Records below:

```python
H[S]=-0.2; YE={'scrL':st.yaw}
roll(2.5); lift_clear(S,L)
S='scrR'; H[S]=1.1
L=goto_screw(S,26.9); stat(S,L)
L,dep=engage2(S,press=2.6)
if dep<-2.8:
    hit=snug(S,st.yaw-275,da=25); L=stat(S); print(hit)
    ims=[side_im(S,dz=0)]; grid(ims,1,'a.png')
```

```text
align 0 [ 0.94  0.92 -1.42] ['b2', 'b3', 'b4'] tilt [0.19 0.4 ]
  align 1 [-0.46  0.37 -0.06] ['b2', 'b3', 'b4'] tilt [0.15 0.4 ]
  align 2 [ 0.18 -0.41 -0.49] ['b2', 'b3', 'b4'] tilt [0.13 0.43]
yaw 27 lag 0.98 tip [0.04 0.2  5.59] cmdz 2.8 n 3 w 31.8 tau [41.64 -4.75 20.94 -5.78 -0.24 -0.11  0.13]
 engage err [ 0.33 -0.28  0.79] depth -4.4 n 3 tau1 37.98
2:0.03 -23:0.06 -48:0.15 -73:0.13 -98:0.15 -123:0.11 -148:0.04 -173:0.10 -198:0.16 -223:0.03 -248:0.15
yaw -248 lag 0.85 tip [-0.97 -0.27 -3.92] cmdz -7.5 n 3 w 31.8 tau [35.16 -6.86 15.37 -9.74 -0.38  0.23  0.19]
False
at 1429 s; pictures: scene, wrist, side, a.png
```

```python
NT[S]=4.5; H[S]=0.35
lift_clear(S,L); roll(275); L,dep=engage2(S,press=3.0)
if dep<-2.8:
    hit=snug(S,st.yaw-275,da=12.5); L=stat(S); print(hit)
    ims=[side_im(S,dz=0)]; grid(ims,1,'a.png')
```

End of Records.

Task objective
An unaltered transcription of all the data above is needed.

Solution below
```python
H[S]=-0.2; YE={'scrL':st.yaw}
roll(2.5); lift_clear(S,L)
S='scrR'; H[S]=1.1
L=goto_screw(S,26.9); stat(S,L)
L,dep=engage2(S,press=2.6)
if dep<-2.8:
    hit=snug(S,st.yaw-275,da=25); L=stat(S); print(hit)
    ims=[side_im(S,dz=0)]; grid(ims,1,'a.png')
```

```text
align 0 [ 0.94  0.92 -1.42] ['b2', 'b3', 'b4'] tilt [0.19 0.4 ]
  align 1 [-0.46  0.37 -0.06] ['b2', 'b3', 'b4'] tilt [0.15 0.4 ]
  align 2 [ 0.18 -0.41 -0.49] ['b2', 'b3', 'b4'] tilt [0.13 0.43]
yaw 27 lag 0.98 tip [0.04 0.2  5.59] cmdz 2.8 n 3 w 31.8 tau [41.64 -4.75 20.94 -5.78 -0.24 -0.11  0.13]
 engage err [ 0.33 -0.28  0.79] depth -4.4 n 3 tau1 37.98
2:0.03 -23:0.06 -48:0.15 -73:0.13 -98:0.15 -123:0.11 -148:0.04 -173:0.10 -198:0.16 -223:0.03 -248:0.15
yaw -248 lag 0.85 tip [-0.97 -0.27 -3.92] cmdz -7.5 n 3 w 31.8 tau [35.16 -6.86 15.37 -9.74 -0.38  0.23  0.19]
False
at 1429 s; pictures: scene, wrist, side, a.png
```

```python
NT[S]=4.5; H[S]=0.35
lift_clear(S,L); roll(275); L,dep=engage2(S,press=3.0)
if dep<-2.8:
    hit=snug(S,st.yaw-275,da=12.5); L=stat(S); print(hit)
    ims=[side_im(S,dz=0)]; grid(ims,1,'a.png')
```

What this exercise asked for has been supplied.